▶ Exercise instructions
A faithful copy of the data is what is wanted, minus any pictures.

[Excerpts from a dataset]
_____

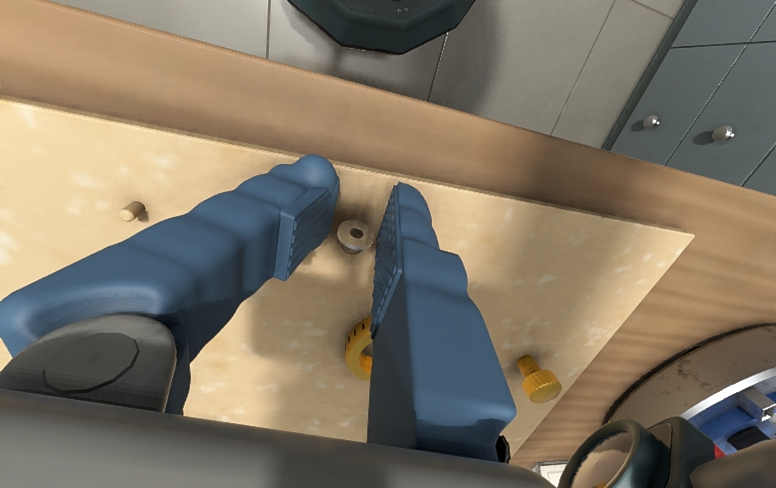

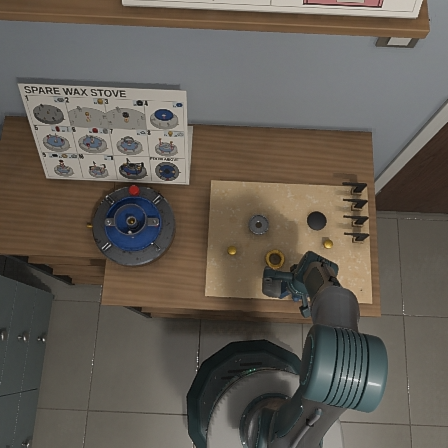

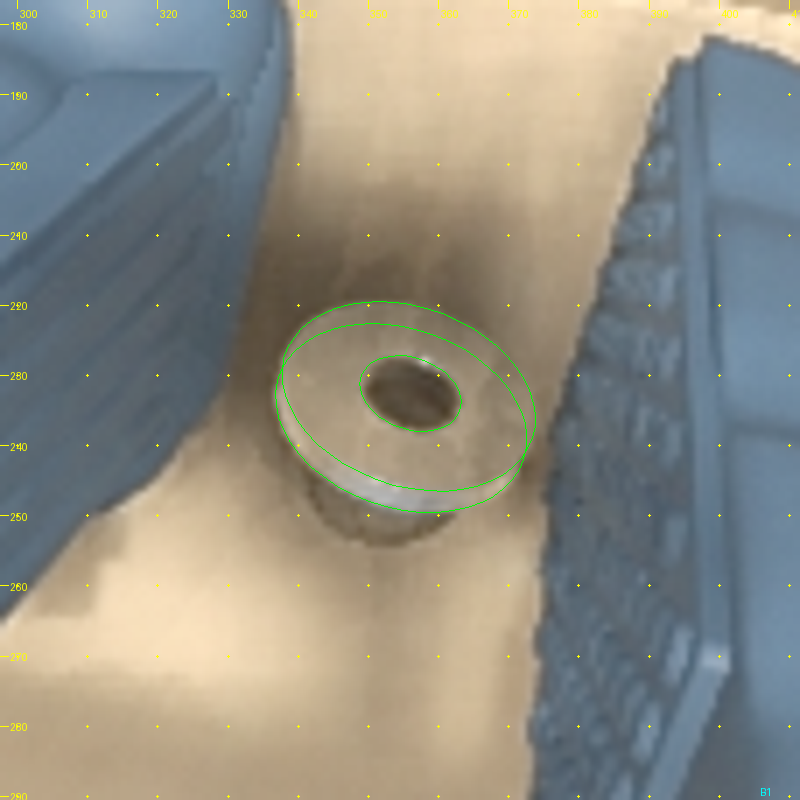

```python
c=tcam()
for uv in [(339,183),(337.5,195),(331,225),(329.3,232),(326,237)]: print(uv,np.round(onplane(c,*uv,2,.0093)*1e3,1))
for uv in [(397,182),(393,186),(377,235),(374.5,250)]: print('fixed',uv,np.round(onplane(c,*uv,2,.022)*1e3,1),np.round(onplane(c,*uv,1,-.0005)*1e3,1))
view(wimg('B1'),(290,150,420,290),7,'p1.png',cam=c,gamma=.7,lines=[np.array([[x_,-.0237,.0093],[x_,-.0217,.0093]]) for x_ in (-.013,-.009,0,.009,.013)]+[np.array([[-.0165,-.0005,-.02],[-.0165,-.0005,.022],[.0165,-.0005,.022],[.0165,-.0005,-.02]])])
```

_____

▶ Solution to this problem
```python
c=tcam()
for uv in [(339,183),(337.5,195),(331,225),(329.3,232),(326,237)]: print(uv,np.round(onplane(c,*uv,2,.0093)*1e3,1))
for uv in [(397,182),(393,186),(377,235),(374.5,250)]: print('fixed',uv,np.round(onplane(c,*uv,2,.022)*1e3,1),np.round(onplane(c,*uv,1,-.0005)*1e3,1))
view(wimg('B1'),(290,150,420,290),7,'p1.png',cam=c,gamma=.7,lines=[np.array([[x_,-.0237,.0093],[x_,-.0217,.0093]]) for x_ in (-.013,-.009,0,.009,.013)]+[np.array([[-.0165,-.0005,-.02],[-.0165,-.0005,.022],[.0165,-.0005,.022],[.0165,-.0005,-.02]])])
```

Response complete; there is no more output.